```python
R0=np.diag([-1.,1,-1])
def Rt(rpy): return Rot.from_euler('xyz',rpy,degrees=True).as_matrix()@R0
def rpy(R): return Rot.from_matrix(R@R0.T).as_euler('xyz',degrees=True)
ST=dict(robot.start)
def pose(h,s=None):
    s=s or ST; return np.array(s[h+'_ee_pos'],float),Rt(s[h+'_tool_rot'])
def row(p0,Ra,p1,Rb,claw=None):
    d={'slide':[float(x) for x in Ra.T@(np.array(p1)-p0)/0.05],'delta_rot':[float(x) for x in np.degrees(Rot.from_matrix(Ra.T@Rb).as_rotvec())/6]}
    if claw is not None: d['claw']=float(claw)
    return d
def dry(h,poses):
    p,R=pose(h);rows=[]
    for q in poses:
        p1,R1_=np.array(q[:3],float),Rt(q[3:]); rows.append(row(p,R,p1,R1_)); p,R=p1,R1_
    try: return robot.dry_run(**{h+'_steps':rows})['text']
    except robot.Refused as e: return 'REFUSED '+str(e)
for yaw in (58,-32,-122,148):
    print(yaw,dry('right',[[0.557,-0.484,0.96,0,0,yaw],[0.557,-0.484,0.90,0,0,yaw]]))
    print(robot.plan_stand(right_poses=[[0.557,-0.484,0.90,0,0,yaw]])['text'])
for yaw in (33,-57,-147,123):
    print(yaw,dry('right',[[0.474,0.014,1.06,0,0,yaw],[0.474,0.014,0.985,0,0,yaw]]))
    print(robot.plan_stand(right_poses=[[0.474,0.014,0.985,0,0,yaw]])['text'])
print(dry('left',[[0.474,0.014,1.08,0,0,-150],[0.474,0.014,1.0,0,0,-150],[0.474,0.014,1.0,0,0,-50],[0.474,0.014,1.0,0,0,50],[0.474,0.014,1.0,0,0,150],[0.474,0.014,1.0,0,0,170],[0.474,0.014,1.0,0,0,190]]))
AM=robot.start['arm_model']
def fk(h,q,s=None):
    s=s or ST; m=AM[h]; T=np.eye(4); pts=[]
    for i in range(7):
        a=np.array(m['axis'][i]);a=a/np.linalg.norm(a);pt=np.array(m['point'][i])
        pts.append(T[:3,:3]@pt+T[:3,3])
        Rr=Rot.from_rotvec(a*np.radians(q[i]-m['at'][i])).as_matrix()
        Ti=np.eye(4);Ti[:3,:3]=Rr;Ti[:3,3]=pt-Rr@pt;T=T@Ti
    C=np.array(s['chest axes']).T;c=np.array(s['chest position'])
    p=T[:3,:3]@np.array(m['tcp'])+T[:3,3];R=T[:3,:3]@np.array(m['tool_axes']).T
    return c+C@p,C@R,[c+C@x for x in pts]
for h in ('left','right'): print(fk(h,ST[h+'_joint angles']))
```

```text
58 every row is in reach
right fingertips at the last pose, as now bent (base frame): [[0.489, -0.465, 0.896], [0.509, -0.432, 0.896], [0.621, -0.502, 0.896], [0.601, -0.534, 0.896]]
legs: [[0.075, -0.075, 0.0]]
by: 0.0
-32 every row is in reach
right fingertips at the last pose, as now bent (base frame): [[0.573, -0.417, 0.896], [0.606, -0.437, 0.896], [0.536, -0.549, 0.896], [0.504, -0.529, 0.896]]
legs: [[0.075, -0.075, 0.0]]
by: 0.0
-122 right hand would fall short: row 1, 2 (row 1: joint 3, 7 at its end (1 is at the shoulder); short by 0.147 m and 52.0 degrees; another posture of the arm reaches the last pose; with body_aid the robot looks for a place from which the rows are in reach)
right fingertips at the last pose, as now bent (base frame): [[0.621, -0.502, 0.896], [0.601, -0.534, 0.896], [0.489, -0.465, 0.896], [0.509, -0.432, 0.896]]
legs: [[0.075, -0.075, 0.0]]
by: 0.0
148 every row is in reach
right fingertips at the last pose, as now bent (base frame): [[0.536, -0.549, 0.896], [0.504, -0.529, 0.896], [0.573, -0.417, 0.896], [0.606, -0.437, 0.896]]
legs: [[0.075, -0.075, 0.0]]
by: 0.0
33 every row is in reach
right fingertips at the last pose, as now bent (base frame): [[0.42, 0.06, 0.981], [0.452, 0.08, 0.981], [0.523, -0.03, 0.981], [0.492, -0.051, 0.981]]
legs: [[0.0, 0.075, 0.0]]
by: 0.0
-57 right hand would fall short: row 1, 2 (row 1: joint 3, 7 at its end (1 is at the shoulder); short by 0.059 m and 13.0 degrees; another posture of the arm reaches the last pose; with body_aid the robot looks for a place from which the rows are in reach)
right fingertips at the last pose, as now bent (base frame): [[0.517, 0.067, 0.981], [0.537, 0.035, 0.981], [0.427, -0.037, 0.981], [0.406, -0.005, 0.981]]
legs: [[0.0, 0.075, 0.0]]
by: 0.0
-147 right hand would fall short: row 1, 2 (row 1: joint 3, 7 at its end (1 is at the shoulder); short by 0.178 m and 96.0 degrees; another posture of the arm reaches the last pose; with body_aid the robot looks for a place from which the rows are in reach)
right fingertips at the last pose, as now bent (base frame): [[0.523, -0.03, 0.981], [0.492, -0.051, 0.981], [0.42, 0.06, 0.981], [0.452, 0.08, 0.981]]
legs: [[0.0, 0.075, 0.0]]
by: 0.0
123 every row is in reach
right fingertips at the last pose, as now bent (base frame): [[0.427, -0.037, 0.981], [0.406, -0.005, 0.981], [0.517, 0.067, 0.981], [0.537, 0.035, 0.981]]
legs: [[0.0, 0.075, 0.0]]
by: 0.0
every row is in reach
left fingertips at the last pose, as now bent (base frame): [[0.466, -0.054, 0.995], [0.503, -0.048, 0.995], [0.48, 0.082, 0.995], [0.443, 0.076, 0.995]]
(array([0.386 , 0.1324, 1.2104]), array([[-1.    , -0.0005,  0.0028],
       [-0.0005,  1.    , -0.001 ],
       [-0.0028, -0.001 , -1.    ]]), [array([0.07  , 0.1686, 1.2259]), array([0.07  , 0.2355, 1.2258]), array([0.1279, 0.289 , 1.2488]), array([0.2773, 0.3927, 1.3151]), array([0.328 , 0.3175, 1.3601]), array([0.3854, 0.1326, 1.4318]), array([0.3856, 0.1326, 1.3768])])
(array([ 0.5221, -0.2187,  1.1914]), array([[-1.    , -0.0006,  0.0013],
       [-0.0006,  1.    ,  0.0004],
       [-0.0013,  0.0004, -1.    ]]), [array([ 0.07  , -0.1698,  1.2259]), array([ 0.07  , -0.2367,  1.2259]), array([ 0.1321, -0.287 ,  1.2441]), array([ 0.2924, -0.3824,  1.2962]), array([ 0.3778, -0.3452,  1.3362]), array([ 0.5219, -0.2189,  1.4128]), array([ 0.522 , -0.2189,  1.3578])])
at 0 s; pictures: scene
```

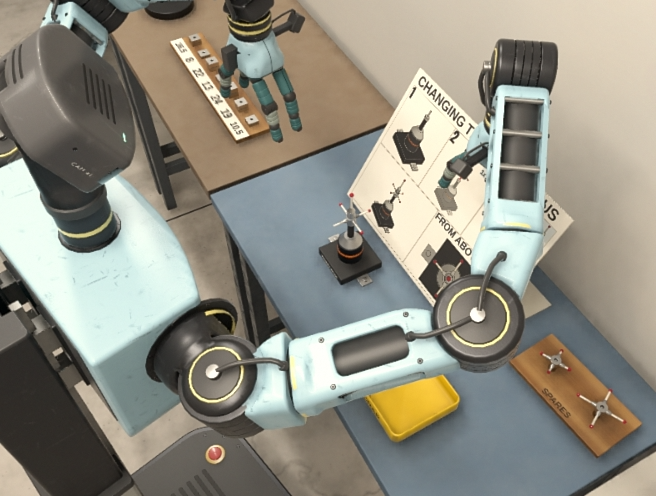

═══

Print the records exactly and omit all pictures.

```python
R0=np.diag([-1.,1,-1])
def Rt(rpy): return Rot.from_euler('xyz',rpy,degrees=True).as_matrix()@R0
def rpy(R): return Rot.from_matrix(R@R0.T).as_euler('xyz',degrees=True)
ST=dict(robot.start)
def pose(h,s=None):
    s=s or ST; return np.array(s[h+'_ee_pos'],float),Rt(s[h+'_tool_rot'])
def row(p0,Ra,p1,Rb,claw=None):
    d={'slide':[float(x) for x in Ra.T@(np.array(p1)-p0)/0.05],'delta_rot':[float(x) for x in np.degrees(Rot.from_matrix(Ra.T@Rb).as_rotvec())/6]}
    if claw is not None: d['claw']=float(claw)
    return d
def dry(h,poses):
    p,R=pose(h);rows=[]
    for q in poses:
        p1,R1_=np.array(q[:3],float),Rt(q[3:]); rows.append(row(p,R,p1,R1_)); p,R=p1,R1_
    try: return robot.dry_run(**{h+'_steps':rows})['text']
    except robot.Refused as e: return 'REFUSED '+str(e)
for yaw in (58,-32,-122,148):
    print(yaw,dry('right',[[0.557,-0.484,0.96,0,0,yaw],[0.557,-0.484,0.90,0,0,yaw]]))
    print(robot.plan_stand(right_poses=[[0.557,-0.484,0.90,0,0,yaw]])['text'])
for yaw in (33,-57,-147,123):
    print(yaw,dry('right',[[0.474,0.014,1.06,0,0,yaw],[0.474,0.014,0.985,0,0,yaw]]))
    print(robot.plan_stand(right_poses=[[0.474,0.014,0.985,0,0,yaw]])['text'])
print(dry('left',[[0.474,0.014,1.08,0,0,-150],[0.474,0.014,1.0,0,0,-150],[0.474,0.014,1.0,0,0,-50],[0.474,0.014,1.0,0,0,50],[0.474,0.014,1.0,0,0,150],[0.474,0.014,1.0,0,0,170],[0.474,0.014,1.0,0,0,190]]))
AM=robot.start['arm_model']
def fk(h,q,s=None):
    s=s or ST; m=AM[h]; T=np.eye(4); pts=[]
    for i in range(7):
        a=np.array(m['axis'][i]);a=a/np.linalg.norm(a);pt=np.array(m['point'][i])
        pts.append(T[:3,:3]@pt+T[:3,3])
        Rr=Rot.from_rotvec(a*np.radians(q[i]-m['at'][i])).as_matrix()
        Ti=np.eye(4);Ti[:3,:3]=Rr;Ti[:3,3]=pt-Rr@pt;T=T@Ti
    C=np.array(s['chest axes']).T;c=np.array(s['chest position'])
    p=T[:3,:3]@np.array(m['tcp'])+T[:3,3];R=T[:3,:3]@np.array(m['tool_axes']).T
    return c+C@p,C@R,[c+C@x for x in pts]
for h in ('left','right'): print(fk(h,ST[h+'_joint angles']))
```

```text
58 every row is in reach
right fingertips at the last pose, as now bent (base frame): [[0.489, -0.465, 0.896], [0.509, -0.432, 0.896], [0.621, -0.502, 0.896], [0.601, -0.534, 0.896]]
legs: [[0.075, -0.075, 0.0]]
by: 0.0
-32 every row is in reach
right fingertips at the last pose, as now bent (base frame): [[0.573, -0.417, 0.896], [0.606, -0.437, 0.896], [0.536, -0.549, 0.896], [0.504, -0.529, 0.896]]
legs: [[0.075, -0.075, 0.0]]
by: 0.0
-122 right hand would fall short: row 1, 2 (row 1: joint 3, 7 at its end (1 is at the shoulder); short by 0.147 m and 52.0 degrees; another posture of the arm reaches the last pose; with body_aid the robot looks for a place from which the rows are in reach)
right fingertips at the last pose, as now bent (base frame): [[0.621, -0.502, 0.896], [0.601, -0.534, 0.896], [0.489, -0.465, 0.896], [0.509, -0.432, 0.896]]
legs: [[0.075, -0.075, 0.0]]
by: 0.0
148 every row is in reach
right fingertips at the last pose, as now bent (base frame): [[0.536, -0.549, 0.896], [0.504, -0.529, 0.896], [0.573, -0.417, 0.896], [0.606, -0.437, 0.896]]
legs: [[0.075, -0.075, 0.0]]
by: 0.0
33 every row is in reach
right fingertips at the last pose, as now bent (base frame): [[0.42, 0.06, 0.981], [0.452, 0.08, 0.981], [0.523, -0.03, 0.981], [0.492, -0.051, 0.981]]
legs: [[0.0, 0.075, 0.0]]
by: 0.0
-57 right hand would fall short: row 1, 2 (row 1: joint 3, 7 at its end (1 is at the shoulder); short by 0.059 m and 13.0 degrees; another posture of the arm reaches the last pose; with body_aid the robot looks for a place from which the rows are in reach)
right fingertips at the last pose, as now bent (base frame): [[0.517, 0.067, 0.981], [0.537, 0.035, 0.981], [0.427, -0.037, 0.981], [0.406, -0.005, 0.981]]
legs: [[0.0, 0.075, 0.0]]
by: 0.0
-147 right hand would fall short: row 1, 2 (row 1: joint 3, 7 at its end (1 is at the shoulder); short by 0.178 m and 96.0 degrees; another posture of the arm reaches the last pose; with body_aid the robot looks for a place from which the rows are in reach)
right fingertips at the last pose, as now bent (base frame): [[0.523, -0.03, 0.981], [0.492, -0.051, 0.981], [0.42, 0.06, 0.981], [0.452, 0.08, 0.981]]
legs: [[0.0, 0.075, 0.0]]
by: 0.0
123 every row is in reach
right fingertips at the last pose, as now bent (base frame): [[0.427, -0.037, 0.981], [0.406, -0.005, 0.981], [0.517, 0.067, 0.981], [0.537, 0.035, 0.981]]
legs: [[0.0, 0.075, 0.0]]
by: 0.0
every row is in reach
left fingertips at the last pose, as now bent (base frame): [[0.466, -0.054, 0.995], [0.503, -0.048, 0.995], [0.48, 0.082, 0.995], [0.443, 0.076, 0.995]]
(array([0.386 , 0.1324, 1.2104]), array([[-1.    , -0.0005,  0.0028],
       [-0.0005,  1.    , -0.001 ],
       [-0.0028, -0.001 , -1.    ]]), [array([0.07  , 0.1686, 1.2259]), array([0.07  , 0.2355, 1.2258]), array([0.1279, 0.289 , 1.2488]), array([0.2773, 0.3927, 1.3151]), array([0.328 , 0.3175, 1.3601]), array([0.3854, 0.1326, 1.4318]), array([0.3856, 0.1326, 1.3768])])
(array([ 0.5221, -0.2187,  1.1914]), array([[-1.    , -0.0006,  0.0013],
       [-0.0006,  1.    ,  0.0004],
       [-0.0013,  0.0004, -1.    ]]), [array([ 0.07  , -0.1698,  1.2259]), array([ 0.07  , -0.2367,  1.2259]), array([ 0.1321, -0.287 ,  1.2441]), array([ 0.2924, -0.3824,  1.2962]), array([ 0.3778, -0.3452,  1.3362]), array([ 0.5219, -0.2189,  1.4128]), array([ 0.522 , -0.2189,  1.3578])])
at 0 s; pictures: scene
```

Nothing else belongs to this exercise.